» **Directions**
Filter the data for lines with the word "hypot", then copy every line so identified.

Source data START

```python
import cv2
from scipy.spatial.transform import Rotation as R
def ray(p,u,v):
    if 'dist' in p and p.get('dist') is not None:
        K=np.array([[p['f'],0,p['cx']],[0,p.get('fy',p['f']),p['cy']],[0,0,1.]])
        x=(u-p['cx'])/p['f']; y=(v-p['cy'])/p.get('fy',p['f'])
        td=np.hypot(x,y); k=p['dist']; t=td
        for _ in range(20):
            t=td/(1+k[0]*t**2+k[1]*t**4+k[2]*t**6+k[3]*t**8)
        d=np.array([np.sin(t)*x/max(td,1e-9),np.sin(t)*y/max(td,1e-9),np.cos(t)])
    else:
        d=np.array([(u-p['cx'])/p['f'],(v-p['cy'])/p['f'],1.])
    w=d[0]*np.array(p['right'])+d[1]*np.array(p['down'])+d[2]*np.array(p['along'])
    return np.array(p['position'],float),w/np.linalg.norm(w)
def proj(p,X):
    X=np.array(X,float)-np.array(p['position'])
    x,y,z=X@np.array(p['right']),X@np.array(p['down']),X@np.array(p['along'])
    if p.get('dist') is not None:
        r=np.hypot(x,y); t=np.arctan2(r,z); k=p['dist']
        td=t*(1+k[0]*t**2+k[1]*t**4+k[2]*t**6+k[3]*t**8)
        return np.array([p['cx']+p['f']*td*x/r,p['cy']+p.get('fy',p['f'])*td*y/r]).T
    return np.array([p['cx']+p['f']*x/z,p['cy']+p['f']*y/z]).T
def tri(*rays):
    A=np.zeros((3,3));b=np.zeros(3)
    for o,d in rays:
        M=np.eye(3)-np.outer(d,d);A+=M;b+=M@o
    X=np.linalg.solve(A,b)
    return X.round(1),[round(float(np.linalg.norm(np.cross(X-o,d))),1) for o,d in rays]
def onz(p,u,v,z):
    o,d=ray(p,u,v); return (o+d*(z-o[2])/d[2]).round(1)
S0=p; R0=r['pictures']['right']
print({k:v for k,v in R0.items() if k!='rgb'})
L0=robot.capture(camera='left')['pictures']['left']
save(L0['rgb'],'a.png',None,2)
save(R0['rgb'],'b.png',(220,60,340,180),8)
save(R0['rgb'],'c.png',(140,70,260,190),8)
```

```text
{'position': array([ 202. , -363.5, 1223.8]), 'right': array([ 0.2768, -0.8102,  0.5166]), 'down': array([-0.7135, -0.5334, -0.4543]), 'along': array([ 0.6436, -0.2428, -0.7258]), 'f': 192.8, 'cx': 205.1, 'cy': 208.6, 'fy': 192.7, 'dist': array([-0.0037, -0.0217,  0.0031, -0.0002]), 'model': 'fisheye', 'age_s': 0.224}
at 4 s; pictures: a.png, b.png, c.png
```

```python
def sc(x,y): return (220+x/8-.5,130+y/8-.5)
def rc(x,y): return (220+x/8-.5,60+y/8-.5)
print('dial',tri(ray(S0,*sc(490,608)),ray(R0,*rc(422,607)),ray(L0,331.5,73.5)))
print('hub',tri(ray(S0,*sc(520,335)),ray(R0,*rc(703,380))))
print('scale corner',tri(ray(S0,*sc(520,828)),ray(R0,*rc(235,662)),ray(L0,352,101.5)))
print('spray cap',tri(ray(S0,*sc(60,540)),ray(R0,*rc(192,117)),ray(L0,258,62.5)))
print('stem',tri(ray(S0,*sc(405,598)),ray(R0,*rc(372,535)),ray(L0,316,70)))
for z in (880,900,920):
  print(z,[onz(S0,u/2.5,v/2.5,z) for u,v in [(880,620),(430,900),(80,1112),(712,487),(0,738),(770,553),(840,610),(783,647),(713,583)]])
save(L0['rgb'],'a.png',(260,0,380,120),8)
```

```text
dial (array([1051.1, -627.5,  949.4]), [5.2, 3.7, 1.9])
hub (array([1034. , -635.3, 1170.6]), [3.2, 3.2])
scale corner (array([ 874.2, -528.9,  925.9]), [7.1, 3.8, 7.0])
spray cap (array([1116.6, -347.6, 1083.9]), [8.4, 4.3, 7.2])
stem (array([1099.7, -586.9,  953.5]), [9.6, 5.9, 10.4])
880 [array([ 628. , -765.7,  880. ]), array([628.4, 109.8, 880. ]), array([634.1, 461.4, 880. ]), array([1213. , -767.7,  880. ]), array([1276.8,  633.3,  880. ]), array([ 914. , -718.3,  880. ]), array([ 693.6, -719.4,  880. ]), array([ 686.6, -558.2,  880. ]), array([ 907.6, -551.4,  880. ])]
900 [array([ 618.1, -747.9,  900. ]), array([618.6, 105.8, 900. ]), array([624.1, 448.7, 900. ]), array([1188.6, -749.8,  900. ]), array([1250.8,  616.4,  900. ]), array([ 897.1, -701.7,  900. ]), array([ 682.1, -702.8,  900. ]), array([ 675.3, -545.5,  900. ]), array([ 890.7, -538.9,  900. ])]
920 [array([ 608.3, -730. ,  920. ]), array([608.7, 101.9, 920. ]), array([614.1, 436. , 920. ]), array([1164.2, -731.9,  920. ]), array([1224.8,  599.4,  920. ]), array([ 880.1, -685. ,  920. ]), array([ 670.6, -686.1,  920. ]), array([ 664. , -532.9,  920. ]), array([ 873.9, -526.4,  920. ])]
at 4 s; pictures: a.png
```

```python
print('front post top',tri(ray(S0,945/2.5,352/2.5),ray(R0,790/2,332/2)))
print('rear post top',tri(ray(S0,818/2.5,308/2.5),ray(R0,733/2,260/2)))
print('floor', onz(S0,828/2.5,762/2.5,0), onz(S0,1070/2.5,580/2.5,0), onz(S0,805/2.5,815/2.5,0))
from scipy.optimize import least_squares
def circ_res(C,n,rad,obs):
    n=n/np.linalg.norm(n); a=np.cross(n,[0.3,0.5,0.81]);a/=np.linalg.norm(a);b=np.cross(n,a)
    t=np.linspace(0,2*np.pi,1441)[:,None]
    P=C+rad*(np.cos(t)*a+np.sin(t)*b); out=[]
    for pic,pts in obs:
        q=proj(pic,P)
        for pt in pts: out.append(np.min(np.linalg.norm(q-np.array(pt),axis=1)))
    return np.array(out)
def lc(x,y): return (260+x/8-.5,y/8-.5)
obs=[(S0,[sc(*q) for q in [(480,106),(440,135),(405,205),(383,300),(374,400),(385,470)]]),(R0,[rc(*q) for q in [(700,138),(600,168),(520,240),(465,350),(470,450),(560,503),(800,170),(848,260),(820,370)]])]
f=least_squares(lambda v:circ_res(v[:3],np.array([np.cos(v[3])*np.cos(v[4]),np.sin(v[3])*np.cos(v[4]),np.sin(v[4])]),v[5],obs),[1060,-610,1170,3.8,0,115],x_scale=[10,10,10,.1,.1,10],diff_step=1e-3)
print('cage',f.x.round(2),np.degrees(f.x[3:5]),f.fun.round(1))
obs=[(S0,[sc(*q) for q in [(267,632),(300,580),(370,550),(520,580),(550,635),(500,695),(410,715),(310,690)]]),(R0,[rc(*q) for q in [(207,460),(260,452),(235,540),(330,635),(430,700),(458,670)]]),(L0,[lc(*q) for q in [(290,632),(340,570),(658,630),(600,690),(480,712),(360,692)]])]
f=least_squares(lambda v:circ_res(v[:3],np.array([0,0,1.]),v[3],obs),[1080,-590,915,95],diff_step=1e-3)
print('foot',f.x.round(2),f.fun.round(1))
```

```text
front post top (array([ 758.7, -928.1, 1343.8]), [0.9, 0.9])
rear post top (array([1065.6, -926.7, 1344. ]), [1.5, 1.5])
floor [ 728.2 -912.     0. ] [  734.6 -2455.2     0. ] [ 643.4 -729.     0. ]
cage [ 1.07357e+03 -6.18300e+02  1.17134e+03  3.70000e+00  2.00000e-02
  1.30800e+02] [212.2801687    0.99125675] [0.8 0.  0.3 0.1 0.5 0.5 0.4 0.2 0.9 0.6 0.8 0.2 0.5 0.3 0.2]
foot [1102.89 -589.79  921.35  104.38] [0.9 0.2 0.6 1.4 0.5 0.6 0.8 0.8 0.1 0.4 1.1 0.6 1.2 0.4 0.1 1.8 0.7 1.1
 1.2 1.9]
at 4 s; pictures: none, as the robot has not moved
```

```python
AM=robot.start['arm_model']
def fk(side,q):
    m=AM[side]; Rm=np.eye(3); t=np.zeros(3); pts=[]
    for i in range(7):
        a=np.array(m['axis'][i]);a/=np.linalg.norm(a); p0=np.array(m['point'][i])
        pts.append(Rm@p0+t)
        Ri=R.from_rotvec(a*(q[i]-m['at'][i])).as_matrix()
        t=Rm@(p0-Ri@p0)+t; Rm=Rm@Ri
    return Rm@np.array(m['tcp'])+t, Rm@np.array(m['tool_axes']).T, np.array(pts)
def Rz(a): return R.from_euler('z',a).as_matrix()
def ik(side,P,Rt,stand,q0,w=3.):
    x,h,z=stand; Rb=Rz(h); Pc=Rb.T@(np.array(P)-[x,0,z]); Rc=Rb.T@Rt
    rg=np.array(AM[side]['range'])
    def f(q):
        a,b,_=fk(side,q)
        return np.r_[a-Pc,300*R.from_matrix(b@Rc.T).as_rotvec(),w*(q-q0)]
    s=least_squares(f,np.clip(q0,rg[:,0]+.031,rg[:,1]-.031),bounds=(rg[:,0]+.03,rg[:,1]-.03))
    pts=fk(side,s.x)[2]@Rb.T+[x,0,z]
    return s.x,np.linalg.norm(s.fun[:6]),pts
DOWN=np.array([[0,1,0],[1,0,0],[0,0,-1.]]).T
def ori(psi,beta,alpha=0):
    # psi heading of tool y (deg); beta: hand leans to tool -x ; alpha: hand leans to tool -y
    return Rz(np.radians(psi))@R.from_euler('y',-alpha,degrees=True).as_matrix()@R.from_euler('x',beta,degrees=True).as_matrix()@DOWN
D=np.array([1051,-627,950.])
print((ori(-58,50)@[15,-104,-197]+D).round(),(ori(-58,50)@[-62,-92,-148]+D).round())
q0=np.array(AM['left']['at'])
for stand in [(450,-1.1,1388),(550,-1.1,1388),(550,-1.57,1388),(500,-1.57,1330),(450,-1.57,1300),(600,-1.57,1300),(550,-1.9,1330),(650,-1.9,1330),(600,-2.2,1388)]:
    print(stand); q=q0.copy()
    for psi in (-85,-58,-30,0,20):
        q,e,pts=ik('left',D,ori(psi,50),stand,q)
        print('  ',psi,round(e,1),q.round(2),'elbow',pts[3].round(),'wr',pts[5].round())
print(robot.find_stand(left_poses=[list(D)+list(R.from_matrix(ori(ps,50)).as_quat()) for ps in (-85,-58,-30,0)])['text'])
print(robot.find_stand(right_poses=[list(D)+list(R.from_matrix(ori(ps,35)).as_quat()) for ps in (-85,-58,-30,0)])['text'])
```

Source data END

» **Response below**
        td=np.hypot(x,y); k=p['dist']; t=td
        r=np.hypot(x,y); t=np.arctan2(r,z); k=p['dist']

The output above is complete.